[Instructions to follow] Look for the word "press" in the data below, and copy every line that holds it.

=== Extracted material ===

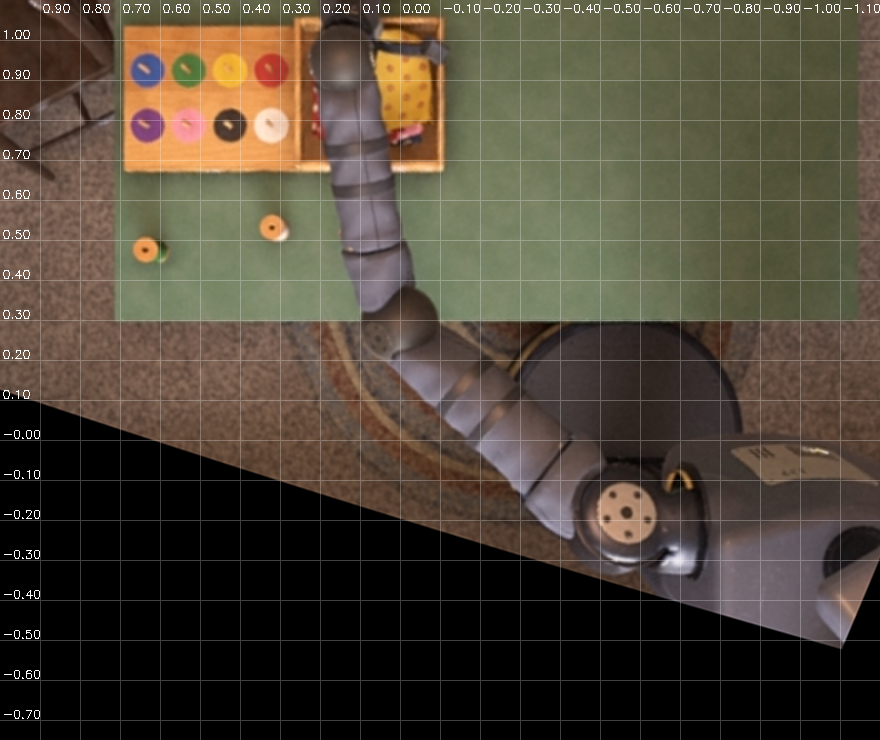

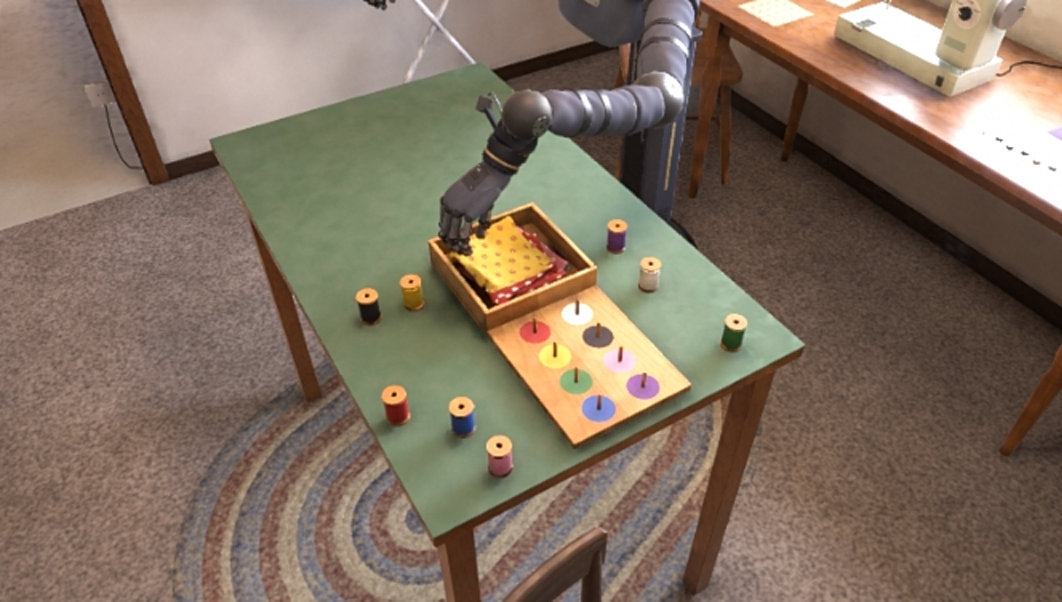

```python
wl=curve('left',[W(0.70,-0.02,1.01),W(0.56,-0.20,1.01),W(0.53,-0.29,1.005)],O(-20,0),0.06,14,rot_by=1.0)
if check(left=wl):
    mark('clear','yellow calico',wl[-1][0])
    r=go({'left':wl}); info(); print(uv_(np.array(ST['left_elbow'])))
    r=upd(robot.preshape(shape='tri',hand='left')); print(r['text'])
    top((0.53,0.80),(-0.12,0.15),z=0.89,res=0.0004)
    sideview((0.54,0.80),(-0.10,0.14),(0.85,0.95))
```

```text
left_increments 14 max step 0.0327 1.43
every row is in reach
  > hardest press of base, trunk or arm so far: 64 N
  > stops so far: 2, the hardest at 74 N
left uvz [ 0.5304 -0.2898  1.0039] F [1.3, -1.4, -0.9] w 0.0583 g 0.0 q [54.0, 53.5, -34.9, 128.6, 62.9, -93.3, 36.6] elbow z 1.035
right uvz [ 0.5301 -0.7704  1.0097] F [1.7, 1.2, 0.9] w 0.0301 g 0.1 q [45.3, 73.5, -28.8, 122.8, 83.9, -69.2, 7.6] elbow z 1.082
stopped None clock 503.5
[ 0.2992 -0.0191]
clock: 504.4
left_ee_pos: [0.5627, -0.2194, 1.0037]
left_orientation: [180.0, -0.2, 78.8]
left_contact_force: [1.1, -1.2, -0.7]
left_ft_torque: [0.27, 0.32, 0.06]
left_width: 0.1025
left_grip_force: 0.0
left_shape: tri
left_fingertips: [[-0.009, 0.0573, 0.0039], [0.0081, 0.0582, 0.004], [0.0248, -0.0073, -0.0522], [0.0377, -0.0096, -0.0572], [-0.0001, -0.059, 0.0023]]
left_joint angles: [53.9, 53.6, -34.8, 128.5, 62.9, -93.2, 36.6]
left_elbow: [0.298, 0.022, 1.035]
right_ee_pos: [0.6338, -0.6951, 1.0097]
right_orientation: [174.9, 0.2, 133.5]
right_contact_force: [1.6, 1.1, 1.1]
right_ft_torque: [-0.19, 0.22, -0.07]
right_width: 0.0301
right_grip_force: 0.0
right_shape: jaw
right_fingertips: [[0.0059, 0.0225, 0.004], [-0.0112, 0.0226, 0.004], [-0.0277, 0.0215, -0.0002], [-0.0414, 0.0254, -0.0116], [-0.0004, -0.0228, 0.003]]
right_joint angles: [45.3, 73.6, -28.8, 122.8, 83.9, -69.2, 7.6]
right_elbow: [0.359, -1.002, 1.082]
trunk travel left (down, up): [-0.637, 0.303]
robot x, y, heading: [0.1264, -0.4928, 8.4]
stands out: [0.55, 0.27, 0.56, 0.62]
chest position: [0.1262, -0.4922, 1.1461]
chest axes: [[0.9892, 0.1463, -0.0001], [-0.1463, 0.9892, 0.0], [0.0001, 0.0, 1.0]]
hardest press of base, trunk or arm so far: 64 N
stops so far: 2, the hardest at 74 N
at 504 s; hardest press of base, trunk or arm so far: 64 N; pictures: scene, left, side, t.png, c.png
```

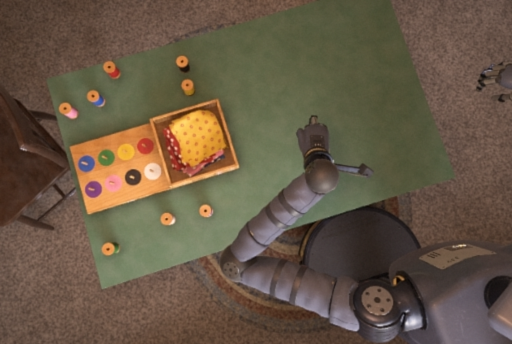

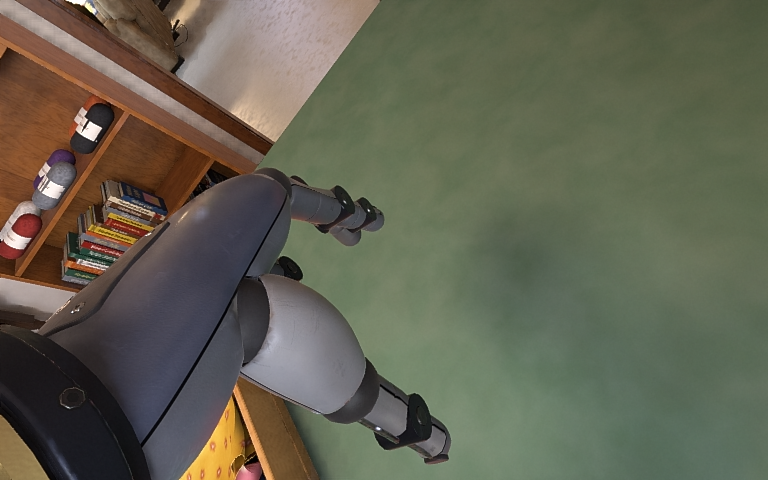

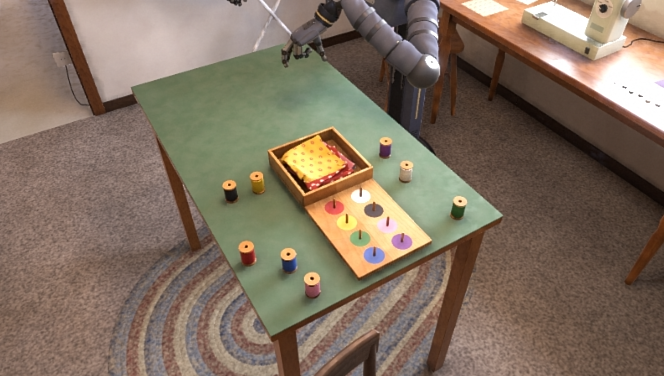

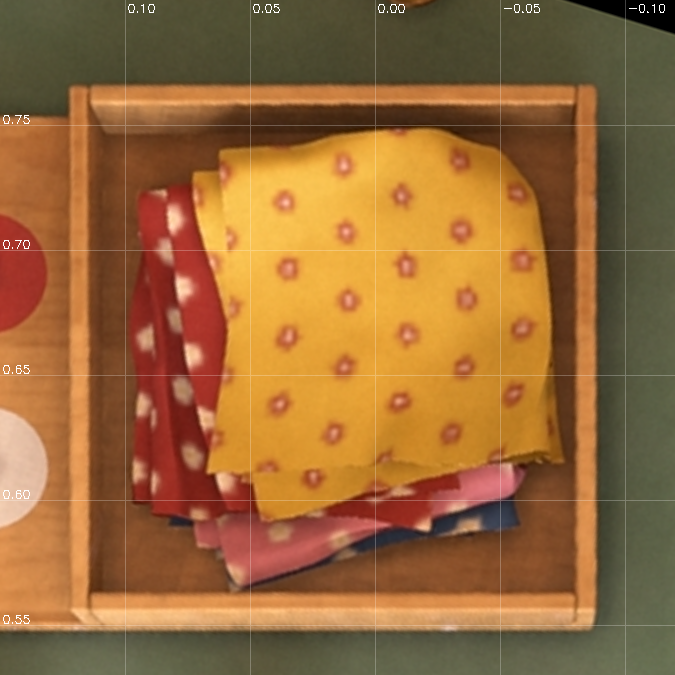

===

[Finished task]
  > hardest press of base, trunk or arm so far: 64 N
hardest press of base, trunk or arm so far: 64 N
at 504 s; hardest press of base, trunk or arm so far: 64 N; pictures: scene, left, side, t.png, c.png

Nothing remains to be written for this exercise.